Humble, jumbled pains I offer up for divine
sorting.
I should start at the beginning explaining how I
got here
But you should know all of this, they tell me
you are all-seeing,
All knowing… so I won’t tell you what you
all ready know…
I will only ask that you listen the inane
ramblings
I offer my ceiling as if it were you… or him…

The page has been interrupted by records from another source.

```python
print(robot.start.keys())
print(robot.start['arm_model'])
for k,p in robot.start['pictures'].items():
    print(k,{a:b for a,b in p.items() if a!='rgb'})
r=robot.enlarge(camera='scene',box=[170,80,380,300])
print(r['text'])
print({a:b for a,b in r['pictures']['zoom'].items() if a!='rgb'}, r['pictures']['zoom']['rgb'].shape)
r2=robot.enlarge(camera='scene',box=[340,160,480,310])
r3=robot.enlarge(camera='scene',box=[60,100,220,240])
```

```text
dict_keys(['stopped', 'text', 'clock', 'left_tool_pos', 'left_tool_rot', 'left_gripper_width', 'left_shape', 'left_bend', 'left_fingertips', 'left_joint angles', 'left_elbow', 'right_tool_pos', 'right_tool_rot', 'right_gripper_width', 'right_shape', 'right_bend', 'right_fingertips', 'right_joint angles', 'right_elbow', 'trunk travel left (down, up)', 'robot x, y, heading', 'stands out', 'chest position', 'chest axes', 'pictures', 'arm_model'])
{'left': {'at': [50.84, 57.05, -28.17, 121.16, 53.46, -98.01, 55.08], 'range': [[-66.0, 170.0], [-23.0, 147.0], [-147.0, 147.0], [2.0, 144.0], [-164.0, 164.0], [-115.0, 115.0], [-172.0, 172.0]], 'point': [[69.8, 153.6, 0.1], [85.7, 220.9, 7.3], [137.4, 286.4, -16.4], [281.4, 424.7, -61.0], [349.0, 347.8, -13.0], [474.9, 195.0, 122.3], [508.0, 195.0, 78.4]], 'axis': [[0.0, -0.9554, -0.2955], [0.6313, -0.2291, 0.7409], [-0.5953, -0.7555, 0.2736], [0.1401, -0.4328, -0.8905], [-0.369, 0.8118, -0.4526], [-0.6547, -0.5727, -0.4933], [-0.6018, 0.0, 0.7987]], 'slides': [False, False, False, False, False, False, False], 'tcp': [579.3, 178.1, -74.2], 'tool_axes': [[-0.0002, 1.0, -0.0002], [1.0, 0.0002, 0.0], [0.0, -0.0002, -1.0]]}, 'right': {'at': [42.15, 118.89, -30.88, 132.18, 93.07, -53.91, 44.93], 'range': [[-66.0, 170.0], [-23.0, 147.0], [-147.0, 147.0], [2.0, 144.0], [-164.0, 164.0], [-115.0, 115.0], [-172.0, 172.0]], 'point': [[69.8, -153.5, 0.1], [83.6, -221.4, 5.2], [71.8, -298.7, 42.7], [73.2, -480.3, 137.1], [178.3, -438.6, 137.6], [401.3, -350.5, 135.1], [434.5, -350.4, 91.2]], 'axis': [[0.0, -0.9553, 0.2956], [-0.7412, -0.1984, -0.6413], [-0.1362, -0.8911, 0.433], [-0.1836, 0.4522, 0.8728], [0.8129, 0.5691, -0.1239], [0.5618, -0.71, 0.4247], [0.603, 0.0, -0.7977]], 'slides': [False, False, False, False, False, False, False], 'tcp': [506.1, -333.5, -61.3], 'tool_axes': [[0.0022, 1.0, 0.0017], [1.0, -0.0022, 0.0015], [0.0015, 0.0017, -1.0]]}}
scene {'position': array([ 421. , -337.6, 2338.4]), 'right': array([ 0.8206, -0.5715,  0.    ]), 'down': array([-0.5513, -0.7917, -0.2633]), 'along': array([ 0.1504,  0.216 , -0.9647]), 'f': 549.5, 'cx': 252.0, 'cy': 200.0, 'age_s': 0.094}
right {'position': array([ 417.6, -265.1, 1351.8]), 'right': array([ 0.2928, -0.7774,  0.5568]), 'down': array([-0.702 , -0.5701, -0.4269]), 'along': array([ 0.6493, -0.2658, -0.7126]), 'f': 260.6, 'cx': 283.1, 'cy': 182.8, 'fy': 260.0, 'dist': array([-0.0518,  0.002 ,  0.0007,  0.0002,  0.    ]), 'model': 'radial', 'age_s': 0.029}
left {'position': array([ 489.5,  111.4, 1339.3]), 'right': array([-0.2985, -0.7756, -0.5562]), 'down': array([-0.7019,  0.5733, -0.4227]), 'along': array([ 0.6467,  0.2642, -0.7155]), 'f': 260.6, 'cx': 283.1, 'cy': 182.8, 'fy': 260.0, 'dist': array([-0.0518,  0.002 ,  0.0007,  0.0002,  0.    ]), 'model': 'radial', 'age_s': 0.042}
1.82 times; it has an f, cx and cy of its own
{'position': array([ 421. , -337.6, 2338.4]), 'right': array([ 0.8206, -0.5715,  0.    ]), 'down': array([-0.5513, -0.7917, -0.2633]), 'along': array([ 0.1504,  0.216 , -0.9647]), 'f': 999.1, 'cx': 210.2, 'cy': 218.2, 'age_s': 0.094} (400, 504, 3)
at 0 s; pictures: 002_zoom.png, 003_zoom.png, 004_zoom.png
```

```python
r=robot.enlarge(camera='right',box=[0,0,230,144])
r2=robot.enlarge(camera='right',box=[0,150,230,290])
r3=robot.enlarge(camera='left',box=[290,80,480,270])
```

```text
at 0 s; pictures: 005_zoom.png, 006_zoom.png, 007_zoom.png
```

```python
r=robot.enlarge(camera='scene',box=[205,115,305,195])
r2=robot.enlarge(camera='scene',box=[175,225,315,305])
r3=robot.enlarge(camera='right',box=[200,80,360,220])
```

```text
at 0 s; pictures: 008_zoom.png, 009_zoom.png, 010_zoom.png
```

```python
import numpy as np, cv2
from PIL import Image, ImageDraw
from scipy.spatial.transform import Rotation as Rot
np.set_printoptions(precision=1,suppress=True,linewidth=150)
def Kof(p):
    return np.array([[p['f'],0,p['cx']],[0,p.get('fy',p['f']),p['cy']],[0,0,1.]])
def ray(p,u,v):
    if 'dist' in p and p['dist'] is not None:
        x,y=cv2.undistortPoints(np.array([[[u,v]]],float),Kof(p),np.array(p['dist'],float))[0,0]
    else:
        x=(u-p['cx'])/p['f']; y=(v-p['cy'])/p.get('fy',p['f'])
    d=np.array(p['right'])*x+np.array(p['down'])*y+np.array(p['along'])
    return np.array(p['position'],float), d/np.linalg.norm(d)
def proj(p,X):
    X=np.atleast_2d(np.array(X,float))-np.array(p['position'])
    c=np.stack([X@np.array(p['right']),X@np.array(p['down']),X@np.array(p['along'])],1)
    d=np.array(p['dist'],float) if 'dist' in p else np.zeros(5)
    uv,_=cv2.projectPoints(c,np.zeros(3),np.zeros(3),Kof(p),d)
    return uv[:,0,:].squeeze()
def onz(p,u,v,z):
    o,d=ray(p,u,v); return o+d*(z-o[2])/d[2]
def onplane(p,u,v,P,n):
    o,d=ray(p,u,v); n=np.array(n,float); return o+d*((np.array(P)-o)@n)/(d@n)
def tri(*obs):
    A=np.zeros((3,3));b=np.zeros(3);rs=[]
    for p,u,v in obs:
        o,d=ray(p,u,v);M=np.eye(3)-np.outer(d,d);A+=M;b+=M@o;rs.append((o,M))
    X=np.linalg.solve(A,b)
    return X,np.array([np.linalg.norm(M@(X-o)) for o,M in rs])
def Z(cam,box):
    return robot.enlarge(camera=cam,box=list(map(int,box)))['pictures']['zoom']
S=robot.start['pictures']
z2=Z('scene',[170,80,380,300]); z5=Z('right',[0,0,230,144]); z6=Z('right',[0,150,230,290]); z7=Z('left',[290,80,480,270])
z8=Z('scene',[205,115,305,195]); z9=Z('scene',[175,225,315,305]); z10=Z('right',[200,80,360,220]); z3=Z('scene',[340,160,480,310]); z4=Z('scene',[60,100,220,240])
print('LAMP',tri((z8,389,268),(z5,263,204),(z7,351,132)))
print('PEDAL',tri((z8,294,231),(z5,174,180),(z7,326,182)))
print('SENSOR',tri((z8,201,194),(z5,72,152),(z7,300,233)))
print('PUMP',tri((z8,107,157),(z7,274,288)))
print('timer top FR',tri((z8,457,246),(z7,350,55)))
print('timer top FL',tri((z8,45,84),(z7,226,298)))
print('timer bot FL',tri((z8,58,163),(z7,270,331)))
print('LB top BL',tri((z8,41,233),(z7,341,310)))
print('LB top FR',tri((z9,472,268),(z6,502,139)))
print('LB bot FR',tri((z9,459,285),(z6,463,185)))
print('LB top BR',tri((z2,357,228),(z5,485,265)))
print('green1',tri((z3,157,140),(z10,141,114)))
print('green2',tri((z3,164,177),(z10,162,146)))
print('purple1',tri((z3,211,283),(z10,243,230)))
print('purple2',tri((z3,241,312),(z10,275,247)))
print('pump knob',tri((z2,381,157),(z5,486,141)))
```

I know I am intruding on your follower’s
terrain.
And now I turn to you when I have nowhere else
to turn
And I don’t feel like rolling from side to
side because
I can’t run fast enough to catch sleep
I don’t feel… a strange lovely phrase.
If only… no I feel too much… and I am
strained.
So I offer up my humble, jumbled pains…
I know you may not be listening to my words
but I have fallen into this same bittersweet
situation.
I love and it isn’t returned… I desire and
he seems to…
but you know that… you have seen that… you
are seeing it…
and you hear it every night that he isn’t
here.
I am not sure if I am asking for advice…
I am not sure I would listen if it was given…
but you know that…
I guess I am only asking for someone to listen.
To hear without offering up trite idioms….
Empty proverbs… that could answer any problem
Those who haven’t been where I am… they
care…
they are only trying to protect me… but from
what?
From him? From me? From feeling?
I haven’t felt in so long… and now it is all
I do…
Are you still there? Are you still listening?
Do you hear my words? My humble, jumbled
feelings?
Do you care like they say you do… are really
listening?
Do you believe in my without asking me to
believe in you?
He believes in me… He tells me I am strong…
He tells me I am stronger then I believe… and
I don’t
I don’t believe in a lot anymore… but I
feel… I feel too much
So I am here asking you to listen to my humble,
jumbled feelings…
When I can’t bring myself to listen to you…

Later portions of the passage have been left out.